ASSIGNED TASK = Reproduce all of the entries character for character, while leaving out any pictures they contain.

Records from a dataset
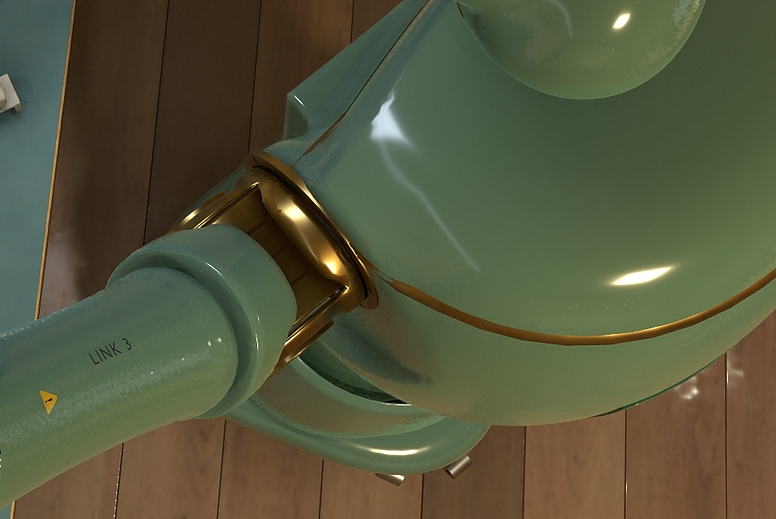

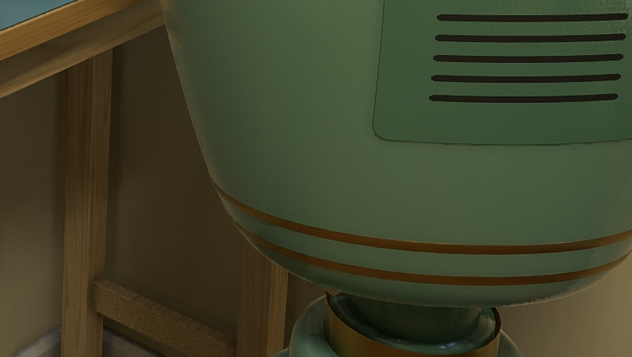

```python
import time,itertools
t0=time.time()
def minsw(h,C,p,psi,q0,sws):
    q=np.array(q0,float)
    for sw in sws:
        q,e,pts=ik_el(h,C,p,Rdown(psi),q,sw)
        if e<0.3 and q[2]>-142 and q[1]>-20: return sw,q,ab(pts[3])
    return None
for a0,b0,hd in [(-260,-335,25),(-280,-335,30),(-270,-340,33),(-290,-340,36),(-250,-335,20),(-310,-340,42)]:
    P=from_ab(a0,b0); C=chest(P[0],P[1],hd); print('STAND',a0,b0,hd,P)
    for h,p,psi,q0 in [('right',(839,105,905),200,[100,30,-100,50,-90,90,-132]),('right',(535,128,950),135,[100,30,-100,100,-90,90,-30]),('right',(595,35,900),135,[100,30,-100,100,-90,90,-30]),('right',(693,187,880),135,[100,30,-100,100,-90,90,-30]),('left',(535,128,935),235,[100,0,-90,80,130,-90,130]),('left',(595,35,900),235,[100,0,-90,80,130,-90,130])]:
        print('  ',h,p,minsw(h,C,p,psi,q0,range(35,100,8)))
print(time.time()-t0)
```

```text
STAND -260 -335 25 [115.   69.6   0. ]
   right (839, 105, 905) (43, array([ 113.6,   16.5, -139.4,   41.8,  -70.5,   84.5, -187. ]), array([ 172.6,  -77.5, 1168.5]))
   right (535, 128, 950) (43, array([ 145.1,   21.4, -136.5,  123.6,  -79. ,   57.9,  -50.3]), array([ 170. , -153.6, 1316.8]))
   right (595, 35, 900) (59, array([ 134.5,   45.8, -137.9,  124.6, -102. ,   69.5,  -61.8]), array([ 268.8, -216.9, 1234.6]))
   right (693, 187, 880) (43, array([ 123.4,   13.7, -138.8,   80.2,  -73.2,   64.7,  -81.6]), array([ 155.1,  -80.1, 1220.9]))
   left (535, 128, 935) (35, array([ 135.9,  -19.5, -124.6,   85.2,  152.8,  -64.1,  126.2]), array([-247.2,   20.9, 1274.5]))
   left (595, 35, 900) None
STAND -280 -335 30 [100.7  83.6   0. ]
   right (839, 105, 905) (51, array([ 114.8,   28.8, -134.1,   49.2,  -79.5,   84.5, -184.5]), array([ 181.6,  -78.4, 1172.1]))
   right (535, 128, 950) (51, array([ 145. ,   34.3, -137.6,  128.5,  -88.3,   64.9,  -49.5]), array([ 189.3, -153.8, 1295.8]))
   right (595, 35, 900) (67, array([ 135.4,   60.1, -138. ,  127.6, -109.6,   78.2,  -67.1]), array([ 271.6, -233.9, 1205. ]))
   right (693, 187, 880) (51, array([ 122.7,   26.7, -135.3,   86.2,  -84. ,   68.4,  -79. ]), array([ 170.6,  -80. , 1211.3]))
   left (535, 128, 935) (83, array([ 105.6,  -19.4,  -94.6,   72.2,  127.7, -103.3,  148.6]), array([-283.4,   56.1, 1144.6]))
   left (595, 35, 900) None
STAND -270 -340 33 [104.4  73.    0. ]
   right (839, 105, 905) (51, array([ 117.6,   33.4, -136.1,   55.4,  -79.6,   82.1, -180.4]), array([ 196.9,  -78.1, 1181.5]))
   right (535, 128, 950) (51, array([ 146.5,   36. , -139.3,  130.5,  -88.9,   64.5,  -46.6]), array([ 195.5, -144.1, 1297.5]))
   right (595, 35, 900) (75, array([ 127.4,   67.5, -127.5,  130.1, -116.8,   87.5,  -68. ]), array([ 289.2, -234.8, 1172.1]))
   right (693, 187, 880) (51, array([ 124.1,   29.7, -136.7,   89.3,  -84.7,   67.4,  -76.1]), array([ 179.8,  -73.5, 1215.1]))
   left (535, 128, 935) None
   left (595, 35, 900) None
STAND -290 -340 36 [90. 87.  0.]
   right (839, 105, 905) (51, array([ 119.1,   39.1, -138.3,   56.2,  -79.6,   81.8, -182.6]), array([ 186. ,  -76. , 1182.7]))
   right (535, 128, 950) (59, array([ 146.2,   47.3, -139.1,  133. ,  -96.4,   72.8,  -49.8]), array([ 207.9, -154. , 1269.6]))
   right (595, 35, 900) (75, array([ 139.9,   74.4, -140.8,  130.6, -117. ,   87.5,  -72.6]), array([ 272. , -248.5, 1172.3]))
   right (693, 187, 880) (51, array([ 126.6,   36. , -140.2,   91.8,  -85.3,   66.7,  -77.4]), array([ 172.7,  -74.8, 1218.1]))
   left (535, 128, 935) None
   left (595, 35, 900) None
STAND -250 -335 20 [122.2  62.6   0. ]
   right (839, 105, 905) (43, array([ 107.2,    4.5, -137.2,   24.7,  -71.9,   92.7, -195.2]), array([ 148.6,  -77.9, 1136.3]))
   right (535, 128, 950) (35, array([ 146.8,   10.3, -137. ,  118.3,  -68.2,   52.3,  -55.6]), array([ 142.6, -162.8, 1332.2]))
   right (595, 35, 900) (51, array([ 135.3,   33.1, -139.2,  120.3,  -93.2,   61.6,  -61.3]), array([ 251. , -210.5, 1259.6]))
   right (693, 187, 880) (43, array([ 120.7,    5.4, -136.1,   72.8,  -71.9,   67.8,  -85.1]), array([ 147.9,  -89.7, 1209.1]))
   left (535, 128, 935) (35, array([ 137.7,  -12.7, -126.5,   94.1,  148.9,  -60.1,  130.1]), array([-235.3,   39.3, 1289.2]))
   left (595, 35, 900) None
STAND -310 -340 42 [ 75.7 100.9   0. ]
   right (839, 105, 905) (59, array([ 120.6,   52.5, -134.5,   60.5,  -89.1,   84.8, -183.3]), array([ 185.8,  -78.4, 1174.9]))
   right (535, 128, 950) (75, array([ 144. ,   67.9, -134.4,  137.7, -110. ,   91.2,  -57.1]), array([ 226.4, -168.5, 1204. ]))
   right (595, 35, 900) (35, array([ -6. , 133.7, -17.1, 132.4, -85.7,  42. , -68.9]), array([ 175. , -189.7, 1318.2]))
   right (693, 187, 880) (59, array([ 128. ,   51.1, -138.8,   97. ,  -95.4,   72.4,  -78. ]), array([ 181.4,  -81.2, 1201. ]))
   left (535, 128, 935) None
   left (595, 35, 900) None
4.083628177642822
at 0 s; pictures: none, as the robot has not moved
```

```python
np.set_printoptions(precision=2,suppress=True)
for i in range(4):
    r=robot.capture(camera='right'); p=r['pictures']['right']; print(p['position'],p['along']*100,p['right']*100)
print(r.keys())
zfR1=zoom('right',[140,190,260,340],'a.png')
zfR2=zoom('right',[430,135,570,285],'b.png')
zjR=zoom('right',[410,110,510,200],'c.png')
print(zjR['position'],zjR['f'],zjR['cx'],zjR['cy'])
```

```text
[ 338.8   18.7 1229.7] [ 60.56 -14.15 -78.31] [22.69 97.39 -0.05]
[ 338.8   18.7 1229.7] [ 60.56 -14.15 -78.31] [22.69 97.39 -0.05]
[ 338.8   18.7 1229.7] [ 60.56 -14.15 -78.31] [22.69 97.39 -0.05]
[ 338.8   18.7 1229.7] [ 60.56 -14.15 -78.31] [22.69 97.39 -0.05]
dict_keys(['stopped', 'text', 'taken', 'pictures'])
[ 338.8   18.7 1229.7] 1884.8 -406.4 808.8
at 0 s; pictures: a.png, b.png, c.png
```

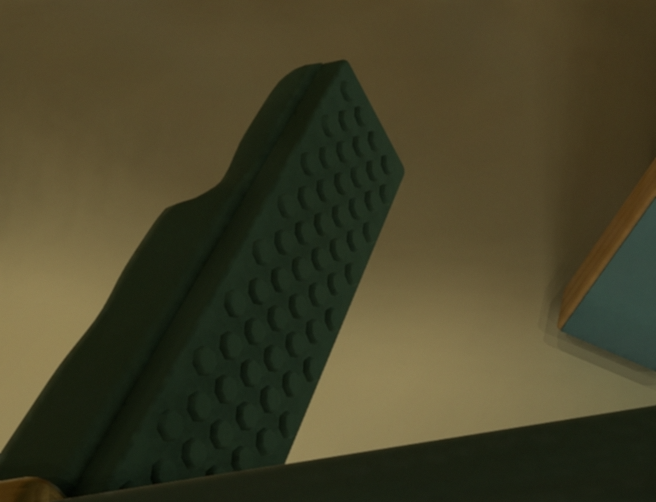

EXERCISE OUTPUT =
```python
import time,itertools
t0=time.time()
def minsw(h,C,p,psi,q0,sws):
    q=np.array(q0,float)
    for sw in sws:
        q,e,pts=ik_el(h,C,p,Rdown(psi),q,sw)
        if e<0.3 and q[2]>-142 and q[1]>-20: return sw,q,ab(pts[3])
    return None
for a0,b0,hd in [(-260,-335,25),(-280,-335,30),(-270,-340,33),(-290,-340,36),(-250,-335,20),(-310,-340,42)]:
    P=from_ab(a0,b0); C=chest(P[0],P[1],hd); print('STAND',a0,b0,hd,P)
    for h,p,psi,q0 in [('right',(839,105,905),200,[100,30,-100,50,-90,90,-132]),('right',(535,128,950),135,[100,30,-100,100,-90,90,-30]),('right',(595,35,900),135,[100,30,-100,100,-90,90,-30]),('right',(693,187,880),135,[100,30,-100,100,-90,90,-30]),('left',(535,128,935),235,[100,0,-90,80,130,-90,130]),('left',(595,35,900),235,[100,0,-90,80,130,-90,130])]:
        print('  ',h,p,minsw(h,C,p,psi,q0,range(35,100,8)))
print(time.time()-t0)
```

```text
STAND -260 -335 25 [115.   69.6   0. ]
   right (839, 105, 905) (43, array([ 113.6,   16.5, -139.4,   41.8,  -70.5,   84.5, -187. ]), array([ 172.6,  -77.5, 1168.5]))
   right (535, 128, 950) (43, array([ 145.1,   21.4, -136.5,  123.6,  -79. ,   57.9,  -50.3]), array([ 170. , -153.6, 1316.8]))
   right (595, 35, 900) (59, array([ 134.5,   45.8, -137.9,  124.6, -102. ,   69.5,  -61.8]), array([ 268.8, -216.9, 1234.6]))
   right (693, 187, 880) (43, array([ 123.4,   13.7, -138.8,   80.2,  -73.2,   64.7,  -81.6]), array([ 155.1,  -80.1, 1220.9]))
   left (535, 128, 935) (35, array([ 135.9,  -19.5, -124.6,   85.2,  152.8,  -64.1,  126.2]), array([-247.2,   20.9, 1274.5]))
   left (595, 35, 900) None
STAND -280 -335 30 [100.7  83.6   0. ]
   right (839, 105, 905) (51, array([ 114.8,   28.8, -134.1,   49.2,  -79.5,   84.5, -184.5]), array([ 181.6,  -78.4, 1172.1]))
   right (535, 128, 950) (51, array([ 145. ,   34.3, -137.6,  128.5,  -88.3,   64.9,  -49.5]), array([ 189.3, -153.8, 1295.8]))
   right (595, 35, 900) (67, array([ 135.4,   60.1, -138. ,  127.6, -109.6,   78.2,  -67.1]), array([ 271.6, -233.9, 1205. ]))
   right (693, 187, 880) (51, array([ 122.7,   26.7, -135.3,   86.2,  -84. ,   68.4,  -79. ]), array([ 170.6,  -80. , 1211.3]))
   left (535, 128, 935) (83, array([ 105.6,  -19.4,  -94.6,   72.2,  127.7, -103.3,  148.6]), array([-283.4,   56.1, 1144.6]))
   left (595, 35, 900) None
STAND -270 -340 33 [104.4  73.    0. ]
   right (839, 105, 905) (51, array([ 117.6,   33.4, -136.1,   55.4,  -79.6,   82.1, -180.4]), array([ 196.9,  -78.1, 1181.5]))
   right (535, 128, 950) (51, array([ 146.5,   36. , -139.3,  130.5,  -88.9,   64.5,  -46.6]), array([ 195.5, -144.1, 1297.5]))
   right (595, 35, 900) (75, array([ 127.4,   67.5, -127.5,  130.1, -116.8,   87.5,  -68. ]), array([ 289.2, -234.8, 1172.1]))
   right (693, 187, 880) (51, array([ 124.1,   29.7, -136.7,   89.3,  -84.7,   67.4,  -76.1]), array([ 179.8,  -73.5, 1215.1]))
   left (535, 128, 935) None
   left (595, 35, 900) None
STAND -290 -340 36 [90. 87.  0.]
   right (839, 105, 905) (51, array([ 119.1,   39.1, -138.3,   56.2,  -79.6,   81.8, -182.6]), array([ 186. ,  -76. , 1182.7]))
   right (535, 128, 950) (59, array([ 146.2,   47.3, -139.1,  133. ,  -96.4,   72.8,  -49.8]), array([ 207.9, -154. , 1269.6]))
   right (595, 35, 900) (75, array([ 139.9,   74.4, -140.8,  130.6, -117. ,   87.5,  -72.6]), array([ 272. , -248.5, 1172.3]))
   right (693, 187, 880) (51, array([ 126.6,   36. , -140.2,   91.8,  -85.3,   66.7,  -77.4]), array([ 172.7,  -74.8, 1218.1]))
   left (535, 128, 935) None
   left (595, 35, 900) None
STAND -250 -335 20 [122.2  62.6   0. ]
   right (839, 105, 905) (43, array([ 107.2,    4.5, -137.2,   24.7,  -71.9,   92.7, -195.2]), array([ 148.6,  -77.9, 1136.3]))
   right (535, 128, 950) (35, array([ 146.8,   10.3, -137. ,  118.3,  -68.2,   52.3,  -55.6]), array([ 142.6, -162.8, 1332.2]))
   right (595, 35, 900) (51, array([ 135.3,   33.1, -139.2,  120.3,  -93.2,   61.6,  -61.3]), array([ 251. , -210.5, 1259.6]))
   right (693, 187, 880) (43, array([ 120.7,    5.4, -136.1,   72.8,  -71.9,   67.8,  -85.1]), array([ 147.9,  -89.7, 1209.1]))
   left (535, 128, 935) (35, array([ 137.7,  -12.7, -126.5,   94.1,  148.9,  -60.1,  130.1]), array([-235.3,   39.3, 1289.2]))
   left (595, 35, 900) None
STAND -310 -340 42 [ 75.7 100.9   0. ]
   right (839, 105, 905) (59, array([ 120.6,   52.5, -134.5,   60.5,  -89.1,   84.8, -183.3]), array([ 185.8,  -78.4, 1174.9]))
   right (535, 128, 950) (75, array([ 144. ,   67.9, -134.4,  137.7, -110. ,   91.2,  -57.1]), array([ 226.4, -168.5, 1204. ]))
   right (595, 35, 900) (35, array([ -6. , 133.7, -17.1, 132.4, -85.7,  42. , -68.9]), array([ 175. , -189.7, 1318.2]))
   right (693, 187, 880) (59, array([ 128. ,   51.1, -138.8,   97. ,  -95.4,   72.4,  -78. ]), array([ 181.4,  -81.2, 1201. ]))
   left (535, 128, 935) None
   left (595, 35, 900) None
4.083628177642822
at 0 s; pictures: none, as the robot has not moved
```

```python
np.set_printoptions(precision=2,suppress=True)
for i in range(4):
    r=robot.capture(camera='right'); p=r['pictures']['right']; print(p['position'],p['along']*100,p['right']*100)
print(r.keys())
zfR1=zoom('right',[140,190,260,340],'a.png')
zfR2=zoom('right',[430,135,570,285],'b.png')
zjR=zoom('right',[410,110,510,200],'c.png')
print(zjR['position'],zjR['f'],zjR['cx'],zjR['cy'])
```

```text
[ 338.8   18.7 1229.7] [ 60.56 -14.15 -78.31] [22.69 97.39 -0.05]
[ 338.8   18.7 1229.7] [ 60.56 -14.15 -78.31] [22.69 97.39 -0.05]
[ 338.8   18.7 1229.7] [ 60.56 -14.15 -78.31] [22.69 97.39 -0.05]
[ 338.8   18.7 1229.7] [ 60.56 -14.15 -78.31] [22.69 97.39 -0.05]
dict_keys(['stopped', 'text', 'taken', 'pictures'])
[ 338.8   18.7 1229.7] 1884.8 -406.4 808.8
at 0 s; pictures: a.png, b.png, c.png
```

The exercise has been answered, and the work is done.